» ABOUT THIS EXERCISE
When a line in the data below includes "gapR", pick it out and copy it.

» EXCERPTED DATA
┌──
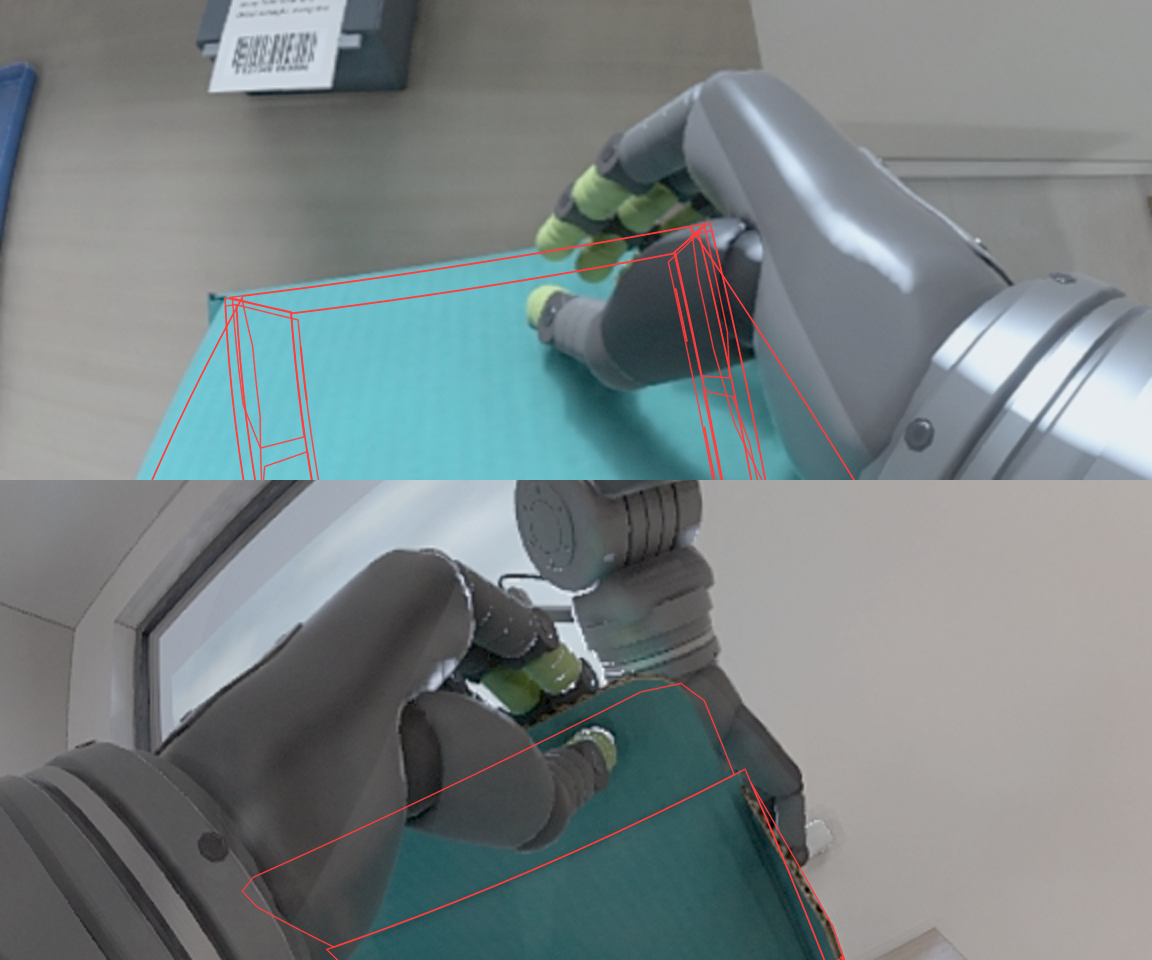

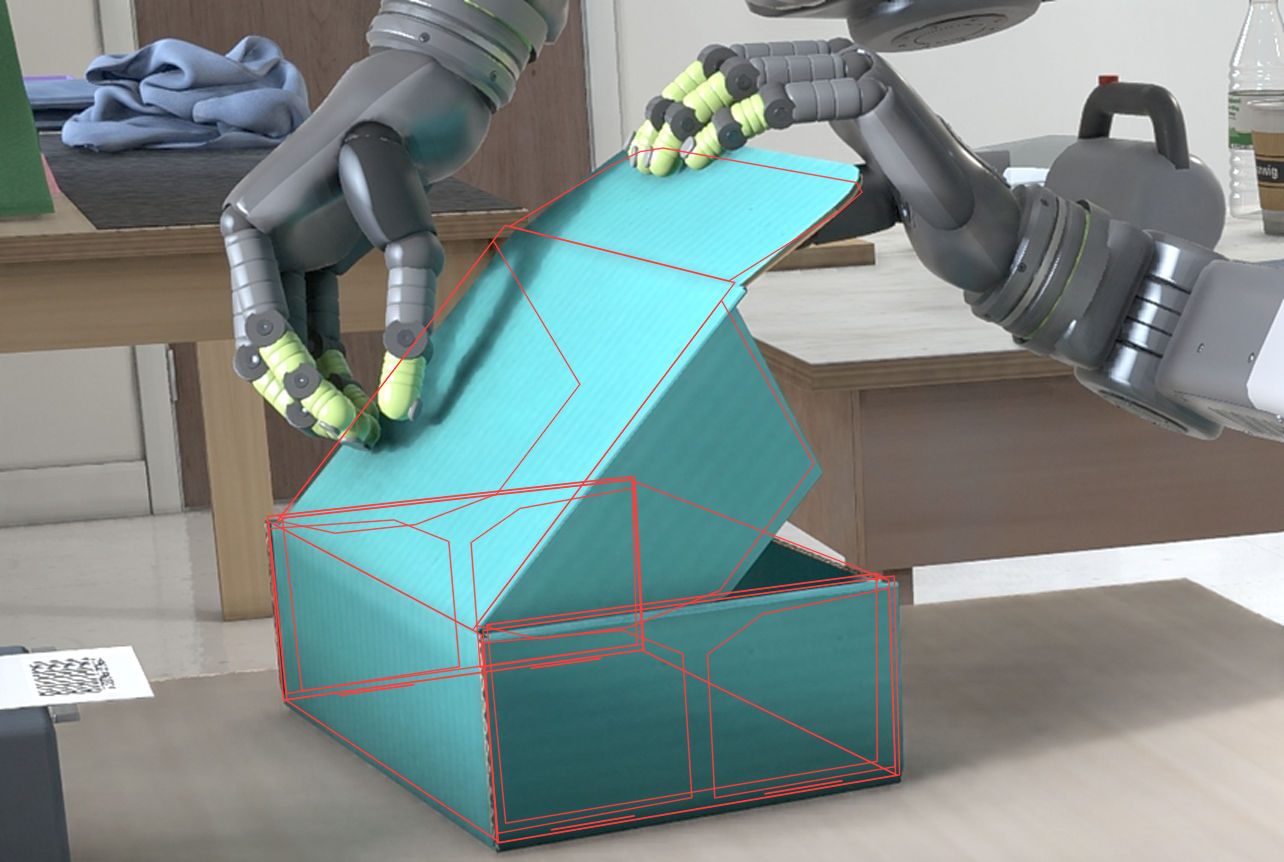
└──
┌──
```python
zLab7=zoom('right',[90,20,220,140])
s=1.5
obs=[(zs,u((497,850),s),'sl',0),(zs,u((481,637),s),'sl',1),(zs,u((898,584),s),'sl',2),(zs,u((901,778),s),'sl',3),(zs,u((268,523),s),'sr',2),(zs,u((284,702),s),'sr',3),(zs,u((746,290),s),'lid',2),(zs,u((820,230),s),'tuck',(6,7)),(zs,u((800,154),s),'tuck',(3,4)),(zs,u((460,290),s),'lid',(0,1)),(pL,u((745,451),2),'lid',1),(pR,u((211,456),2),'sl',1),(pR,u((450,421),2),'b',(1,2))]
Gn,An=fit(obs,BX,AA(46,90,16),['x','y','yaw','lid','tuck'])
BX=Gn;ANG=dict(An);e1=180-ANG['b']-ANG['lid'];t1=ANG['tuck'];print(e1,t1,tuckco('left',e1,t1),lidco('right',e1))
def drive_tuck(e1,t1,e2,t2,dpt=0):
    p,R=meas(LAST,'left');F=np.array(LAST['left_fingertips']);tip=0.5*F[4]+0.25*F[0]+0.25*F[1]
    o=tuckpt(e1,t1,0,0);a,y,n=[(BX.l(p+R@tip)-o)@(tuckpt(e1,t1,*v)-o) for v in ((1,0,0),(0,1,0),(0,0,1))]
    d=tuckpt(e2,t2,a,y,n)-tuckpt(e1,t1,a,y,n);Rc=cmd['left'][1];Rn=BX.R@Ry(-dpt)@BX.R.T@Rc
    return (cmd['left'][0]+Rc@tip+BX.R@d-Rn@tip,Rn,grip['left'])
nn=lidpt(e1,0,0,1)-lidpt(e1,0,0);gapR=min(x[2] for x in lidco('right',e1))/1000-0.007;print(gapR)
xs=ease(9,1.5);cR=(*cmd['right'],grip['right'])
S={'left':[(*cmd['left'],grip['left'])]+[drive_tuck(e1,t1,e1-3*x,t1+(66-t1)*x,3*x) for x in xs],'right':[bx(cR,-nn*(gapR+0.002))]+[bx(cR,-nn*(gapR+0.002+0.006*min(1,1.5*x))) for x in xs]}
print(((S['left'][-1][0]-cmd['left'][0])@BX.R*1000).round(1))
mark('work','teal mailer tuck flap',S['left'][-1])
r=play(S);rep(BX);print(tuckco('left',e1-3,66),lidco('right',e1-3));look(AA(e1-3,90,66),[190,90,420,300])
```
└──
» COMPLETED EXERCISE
nn=lidpt(e1,0,0,1)-lidpt(e1,0,0);gapR=min(x[2] for x in lidco('right',e1))/1000-0.007;print(gapR)
S={'left':[(*cmd['left'],grip['left'])]+[drive_tuck(e1,t1,e1-3*x,t1+(66-t1)*x,3*x) for x in xs],'right':[bx(cR,-nn*(gapR+0.002))]+[bx(cR,-nn*(gapR+0.002+0.006*min(1,1.5*x))) for x in xs]}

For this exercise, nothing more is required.